Short-term health plans were originally meant to last 90 days to serve as gap coverage for consumers who were between jobs or transitioning from one health plan to another. But a new federal final rule allows states to sell short-term plans that can last up to 364 days and may be renewed for up to 36 months. These health plans are often inexpensive but also don’t cover as many medical services and can deny coverage to consumers with pre-existing conditions. Yet, these yearly, renewable plans now compete with plans that comply with the Affordable Care Act (ACA). Can the ACA marketplace survive if healthy people turn to these short-term plans for coverage?

The Trump administration’s decision to expand the sale and renewal of short-term health plans was one of many recent actions meant to destabilize the ACA market.

But so far insurers are proceeding cautiously, and few have yet to introduce renewable plans to the market, according to Modern Healthcare. Shaun Greene, senior vice president at AgileHealthInsurance, a brokerage firm, told the publication that LifeShield National Insurance Co. may be the first to come to the market with a renewable, 364-day plan sold in Alabama.

The LifeShield short-term plan has an attractive hook. Enrollees who pass the medical underwriting process for determining insurability and choose to renew the plan don’t have to go through a rescreening process when they renew in year one or two. Although the insurer can deny coverage of a pre-existing condition during the initial enrollment, it will cover medical conditions that arise during the coverage period and without limitation, according to Modern Healthcare.

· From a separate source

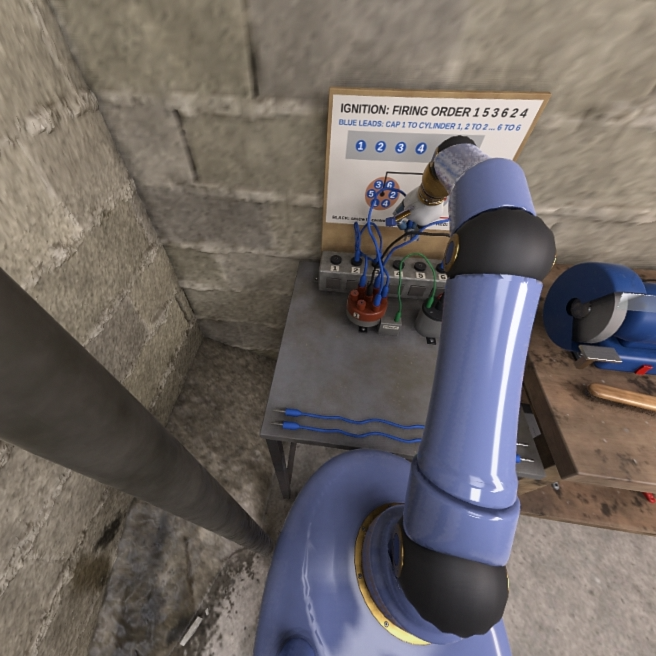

Some worry that these types of plans may steer younger, healthier consumers away from standard individual-market plans, taking them out of the ACA pool, which offer plans with more comprehensive coverage and consumer protections. That would leave only older patients and those with pre-existing conditions in the pool, which would likely lead to higher insurance costs.

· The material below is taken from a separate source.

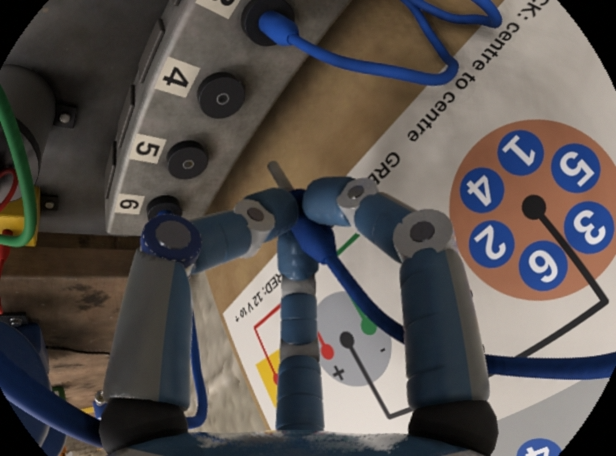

Can short-term plans co-exist with ACA plans?

In a piece for MarketWatch, Greene writes that he believes short-term health insurance can co-exist peacefully with ACA plans. The short-term health insurance, he says, is a good option for those who need affordable coverage for accidents and illnesses, but an ACA plan is a much better choice for consumers who may need maternity care coverage or who play extreme sports.

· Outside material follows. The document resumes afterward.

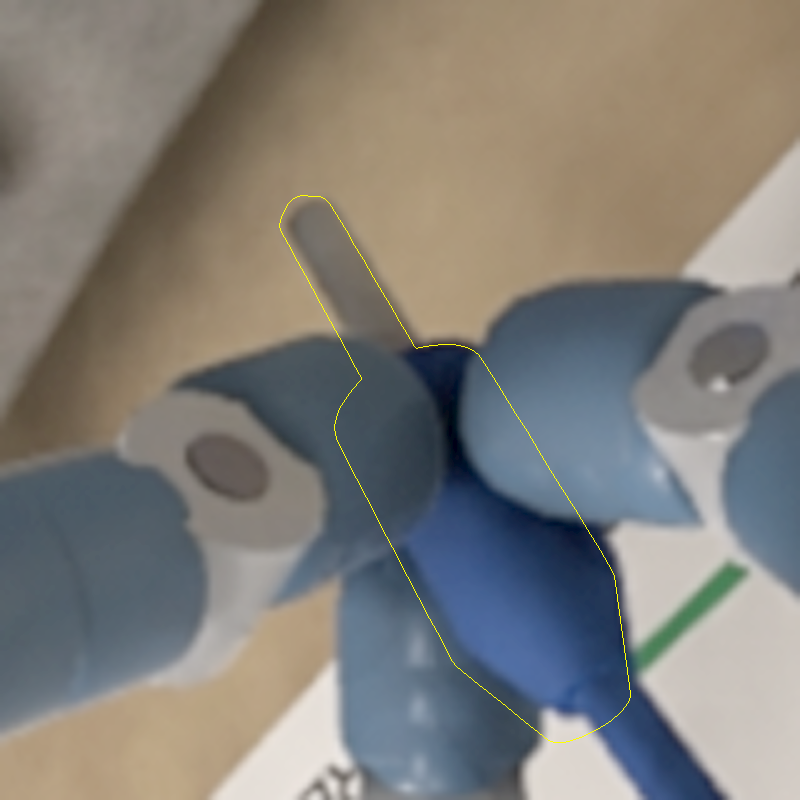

“Together these products address the diverse needs of American consumers. Shouldn’t our goal be to maximize insurance coverage in America?” he asks in the piece.

Jason Abaluck, associate professor of economics at the Yale School of Management, says in an article for Yale Insights that the new regulations regarding short-term health plans do allow people who otherwise wouldn’t have coverage to now purchase inexpensive coverage for the entire year. This “should make them better off,” he says, but the expansion of short-term health insurance will likely worsen adverse selection.

In addition, Abaluck says that healthy people may be made worse off because if they do want to choose an affordable plan on the ACA exchange, it may not be available if short-term health insurance is available and driving up the price of the ACA plans.

“For this reason, my policy preference would be to limit the availability of short-term plans either to individuals with a true short-term need (the 90-day variant) or individuals who can demonstrate that ACA subsidies are not sufficient to make full coverage affordable. This way healthy people in general would not have an incentive to opt out of exchange plans,” he says.

Confusion in the marketplace

Kevin Mowll, executive director of RISE, says the Trump administration’s move to allow the states to approve short-term plans has only introduced confusion in the marketplace. The initiatives introduced around the individual marketplace have come in piecemeal and in some cases, contradictory spurts. 

“First, with this move toward short-term plans, the federal government has provided states with a lot of leeway as to what kinds of short-term plans might be offered, what qualifies as ‘short-term,’ and how pre-existing conditions will be addressed or protected,” Mowll says. “The result is a mishmash of formulas, many of which consumers will find confusing and perhaps offering a false sense of security of having insurance coverage that is sparser than they understand.”

The market has already seen higher ACA premiums due to interference with the individual mandate, Mowll says. Market prices will also be affected by these short-term policies.  And though many may say these products provide more insurance market options, Mowll says they further damage and erode the stability of the ACA marketplace and undermine coverage for millions of Americans.

However, Mowll says that insurance carriers have proven to be highly resilient and adaptive in the last several years. “Undoubtedly,” he says, “the savvy players will now also accommodate the waves yet to be created by these short-term policies, concentrating on the local markets they serve, under the state-level jurisdictions in which they compete.”

Furthermore, he says, “the resilience of the ACA marketplace has surprised many and, to some extent, it has defeated the attempts to destabilize and collapse it so far.  Our hope is that the mettle of these issuers will again prove itself when faced with yet another challenge.”